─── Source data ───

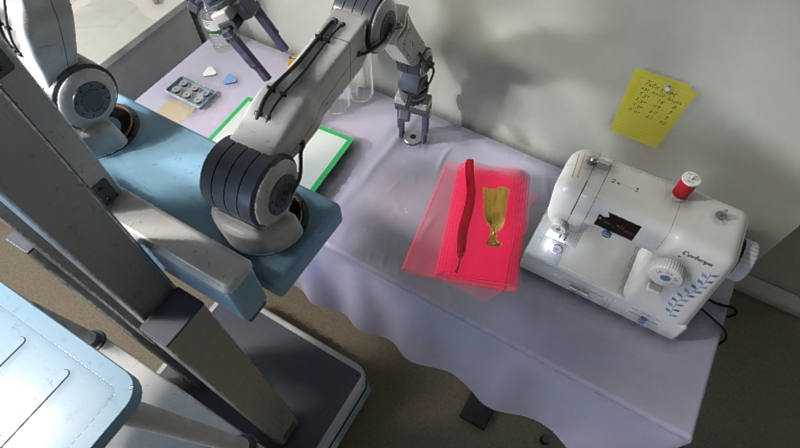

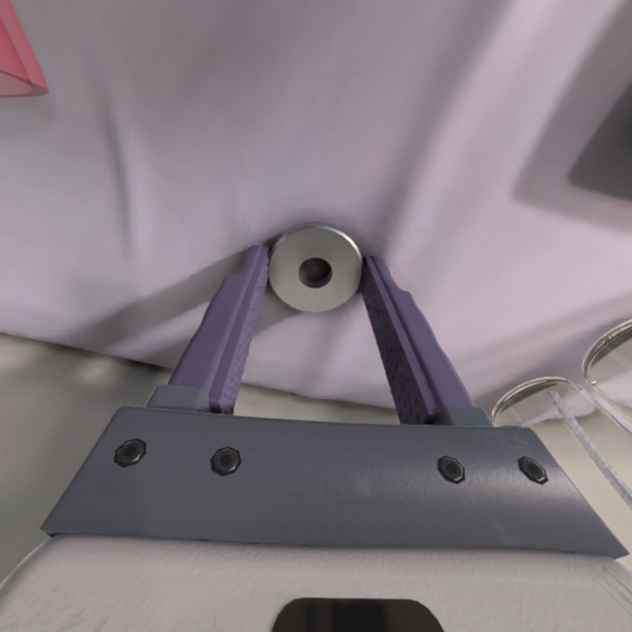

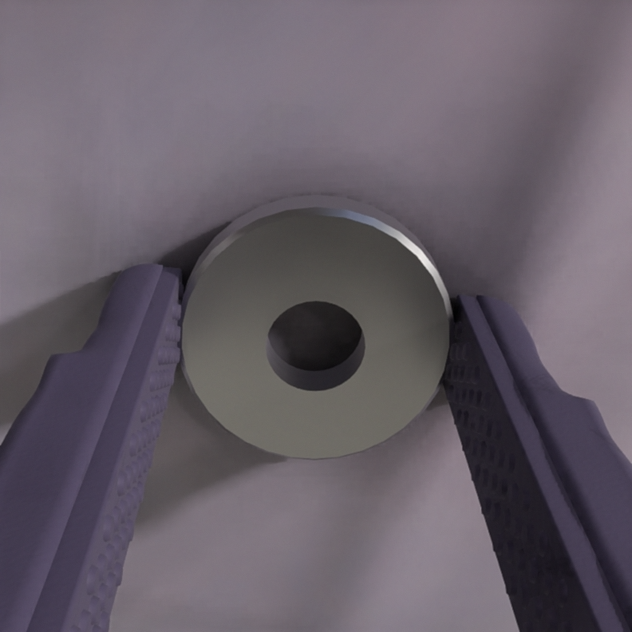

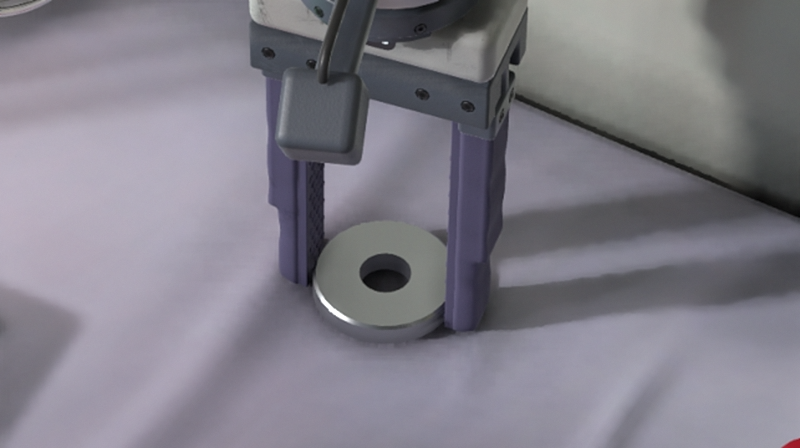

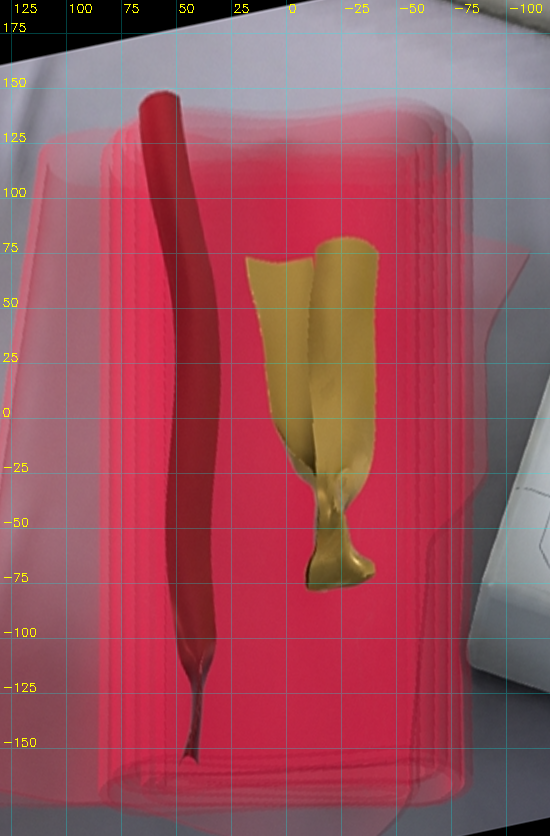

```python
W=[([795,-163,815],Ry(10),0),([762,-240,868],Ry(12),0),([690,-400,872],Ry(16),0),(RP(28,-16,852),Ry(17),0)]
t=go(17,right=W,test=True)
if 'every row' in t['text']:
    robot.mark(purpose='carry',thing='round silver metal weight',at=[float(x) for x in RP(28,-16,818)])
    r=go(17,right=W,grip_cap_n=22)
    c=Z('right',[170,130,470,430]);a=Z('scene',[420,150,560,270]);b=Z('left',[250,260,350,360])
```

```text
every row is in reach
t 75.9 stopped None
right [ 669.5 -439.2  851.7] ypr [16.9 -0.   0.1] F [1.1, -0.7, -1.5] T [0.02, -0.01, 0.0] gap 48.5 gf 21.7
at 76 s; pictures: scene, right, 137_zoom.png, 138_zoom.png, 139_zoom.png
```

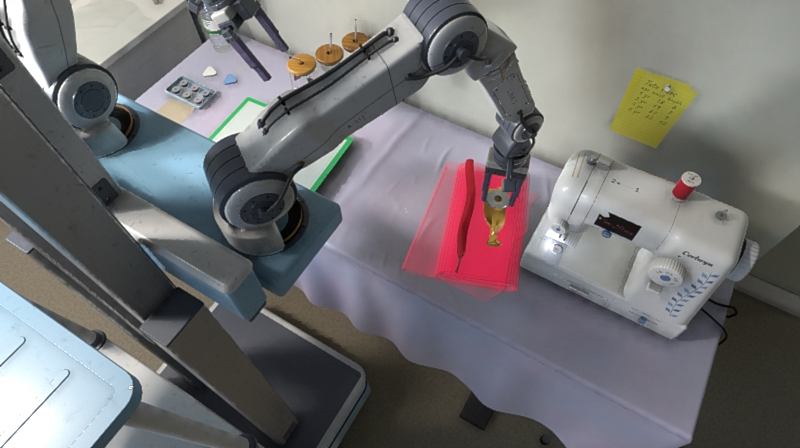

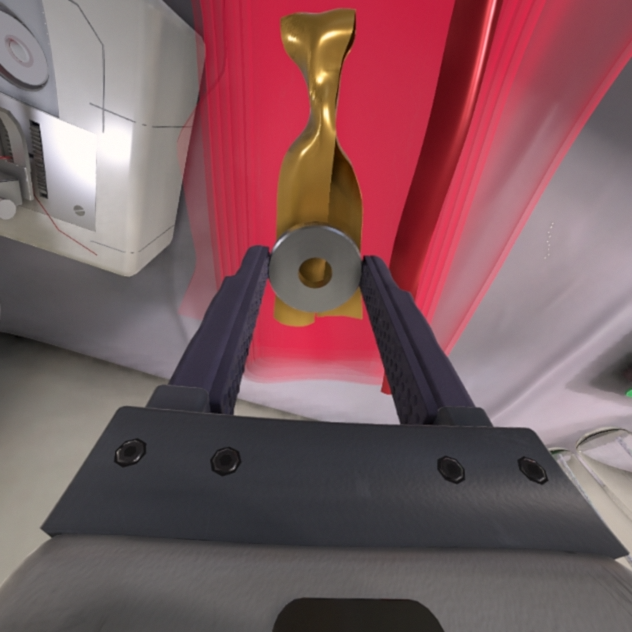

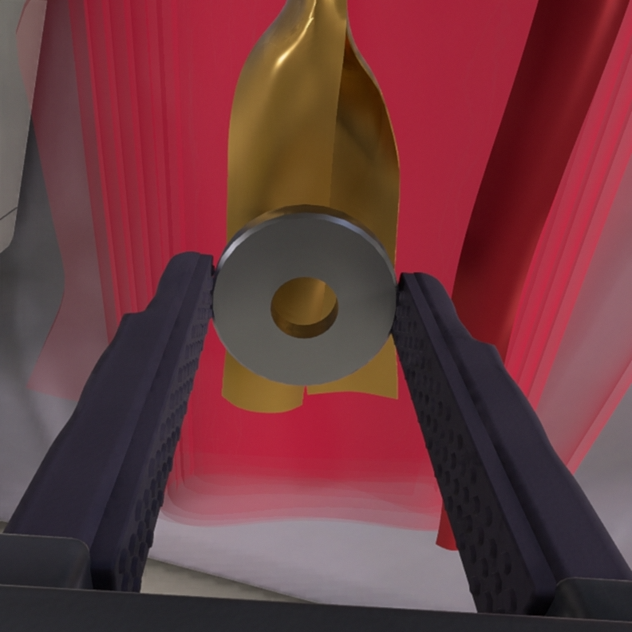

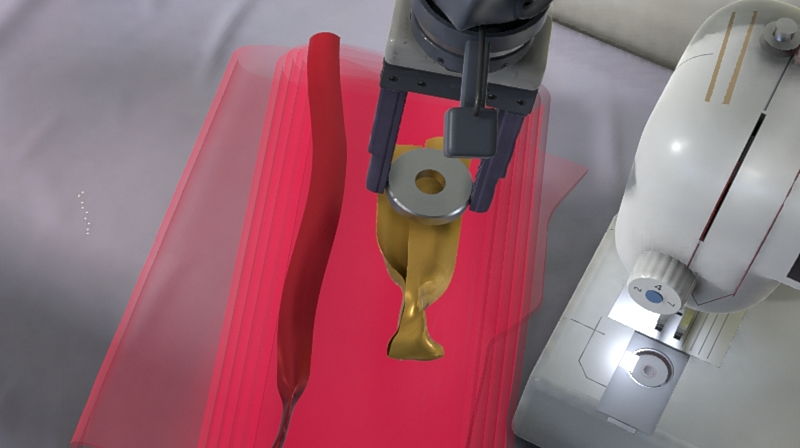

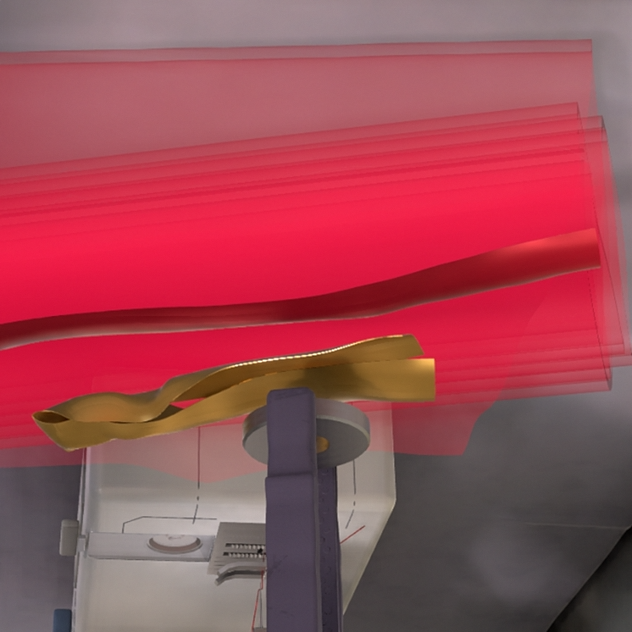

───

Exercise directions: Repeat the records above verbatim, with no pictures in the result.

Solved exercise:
```python
W=[([795,-163,815],Ry(10),0),([762,-240,868],Ry(12),0),([690,-400,872],Ry(16),0),(RP(28,-16,852),Ry(17),0)]
t=go(17,right=W,test=True)
if 'every row' in t['text']:
    robot.mark(purpose='carry',thing='round silver metal weight',at=[float(x) for x in RP(28,-16,818)])
    r=go(17,right=W,grip_cap_n=22)
    c=Z('right',[170,130,470,430]);a=Z('scene',[420,150,560,270]);b=Z('left',[250,260,350,360])
```

```text
every row is in reach
t 75.9 stopped None
right [ 669.5 -439.2  851.7] ypr [16.9 -0.   0.1] F [1.1, -0.7, -1.5] T [0.02, -0.01, 0.0] gap 48.5 gf 21.7
at 76 s; pictures: scene, right, 137_zoom.png, 138_zoom.png, 139_zoom.png
```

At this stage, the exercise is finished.